Anthropomorphism in fiction

Beauty and the Beast

In the Disney classic Beauty and the Beast, not only is the Beast an anthropomorphized creature but the castle is filled with human characters cursed as animate objects. Lumiere the candelabra is rebellious, romantic, and French. Cogsworth is a loyal pendulum clock who can be a bit neurotic.

Tim Burton’s Alice in Wonderland

Alice in Wonderland, both the movie and the book, is replete with anthropomorphism. Animals (the White Rabbit, the Cheshire Cat, the Dodo), plants (daisies, pansies, tulips), and even a deck of cards (the Queen of Hearts) take on curious and whimsical human characteristics.

Anthropomorphism in everyday life

Brands use anthropomorphism to create fun and relatable mascots, like Cheetos’ Chester Cheetah and the Geico Gecko. Similarly, sports teams use mascots with human qualities and often send them into the stands or onto the field during halftime shows.

Anthropomorphism FAQs

What is anthropomorphism?

Anthropomorphism is the attribution of human characteristics to nonhuman objects. It shows up in storytelling, art, mythology, movies, and everyday life.

When is anthropomorphism used?

Anthropomorphism is used in literature and media to create a diverse cast of characters. Anthropomorphizing animals and other objects gives a writer freedom with their characterizations because they are not bound by the technical conventions that humans are.

Why do we anthropomorphize?

Anthropomorphism helps us make sense of the world. Early examples of anthropomorphism are found in religion and mythology because they helped humans understand gods and deities.
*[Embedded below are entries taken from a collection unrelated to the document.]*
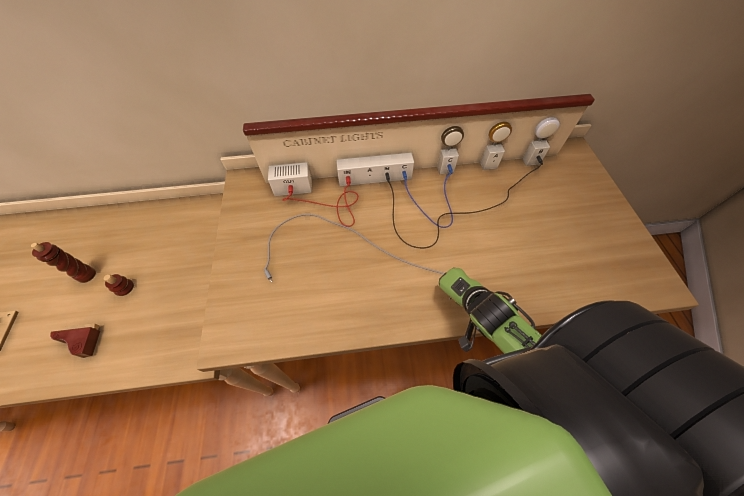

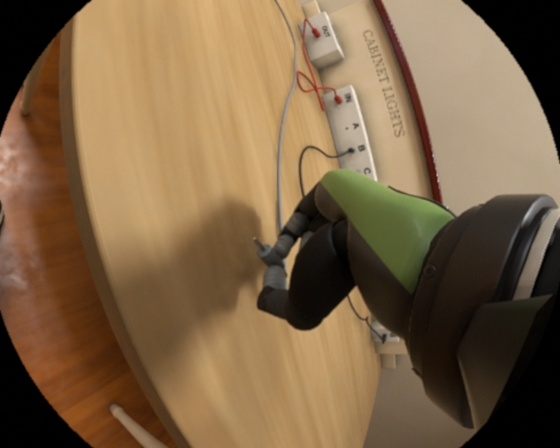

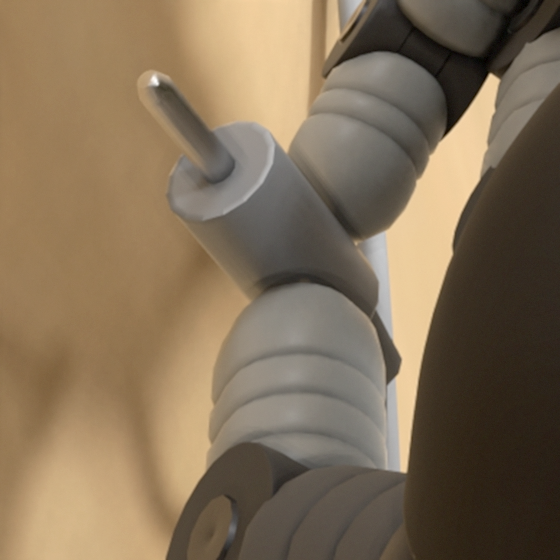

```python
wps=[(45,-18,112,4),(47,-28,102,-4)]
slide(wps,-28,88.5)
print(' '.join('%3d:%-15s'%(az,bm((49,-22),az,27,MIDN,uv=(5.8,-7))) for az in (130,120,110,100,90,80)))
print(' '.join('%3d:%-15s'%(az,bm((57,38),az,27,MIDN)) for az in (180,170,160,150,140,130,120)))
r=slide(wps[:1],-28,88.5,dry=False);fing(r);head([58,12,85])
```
Giving foreign or ambiguous concepts human qualities helps us relate to, and therefore understand, them better.

What are some examples of anthropomorphism?

Examples of anthropomorphism are Disney characters, like Mickey and Minnie Mouse or the candlestick, teapot, and clock in Beauty and the Beast; the animals in George Orwell’s novella Animal Farm; and brand mascots, like Cheetos’ Chester Cheetah.